Most sliding window schemes I've seen out there on the intertubes make use of a date as the partition key and update the sliding window based on the current date. In this case, the data comes in somewhat sporadically, so although it's date-based (a month key), I made the partitioning data-driven instead of date-driven. So for starters we have a RANGE LEFT scheme like this:
Partition Month Key
Current -
Archive 88
Say we're currently on month 90. So months 89 and 90 are in Current, and 1-88 are in Archive.
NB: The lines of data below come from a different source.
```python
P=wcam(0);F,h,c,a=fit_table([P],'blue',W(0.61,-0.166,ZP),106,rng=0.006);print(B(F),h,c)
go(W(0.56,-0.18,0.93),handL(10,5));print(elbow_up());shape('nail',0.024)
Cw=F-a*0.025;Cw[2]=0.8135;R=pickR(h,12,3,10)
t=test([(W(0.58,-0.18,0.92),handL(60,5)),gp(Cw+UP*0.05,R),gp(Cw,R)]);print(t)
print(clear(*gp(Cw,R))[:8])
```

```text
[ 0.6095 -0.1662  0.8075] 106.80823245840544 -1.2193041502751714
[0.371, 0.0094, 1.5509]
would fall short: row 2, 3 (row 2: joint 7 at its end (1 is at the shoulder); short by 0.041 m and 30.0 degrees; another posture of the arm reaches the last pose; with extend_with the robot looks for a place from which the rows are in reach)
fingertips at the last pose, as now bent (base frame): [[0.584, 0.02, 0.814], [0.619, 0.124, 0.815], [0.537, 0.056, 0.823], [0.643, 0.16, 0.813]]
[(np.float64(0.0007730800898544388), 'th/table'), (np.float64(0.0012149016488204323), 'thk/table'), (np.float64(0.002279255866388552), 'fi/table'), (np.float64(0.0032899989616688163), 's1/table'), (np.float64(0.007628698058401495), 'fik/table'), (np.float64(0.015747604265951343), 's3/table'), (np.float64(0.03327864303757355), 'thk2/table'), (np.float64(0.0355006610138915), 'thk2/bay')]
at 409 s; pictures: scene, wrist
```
When the sliding window proc runs, it does essentially this:
SELECT @NewBoundary = MAX(monthKey)-2 FROM tbPartitionedFoo
SELECT @CurBoundary = CAST(prv.value as smallint) FROM sys.partition_functions AS pf
JOIN sys.partition_range_values as prv
ON prv.function_id = pf.function_id
WHERE pf.name = 'partfn_foo'
(If there was more than one partition range value, a MIN() or something would be needed to grab the appropriate value.)
IF @NewBoundary > @CurBoundary
BEGIN
ALTER PARTITION FUNCTION partfn_foo() SPLIT RANGE (@NewBoundary)
ALTER PARTITION FUNCTION partfn_foo() MERGE RANGE (@CurBoundary)
END
So when we start getting monthKey 91 data and the maintenance proc runs, it will do this:
IF 89 > 88
BEGIN
ALTER PARTITION FUNCTION partfn_foo() SPLIT RANGE (89)
Now we have 3 partitions:
Partition Month Key
Current -
temp 89
Archive 88
ALTER PARTITION FUNCTION partfn_foo() MERGE RANGE (88)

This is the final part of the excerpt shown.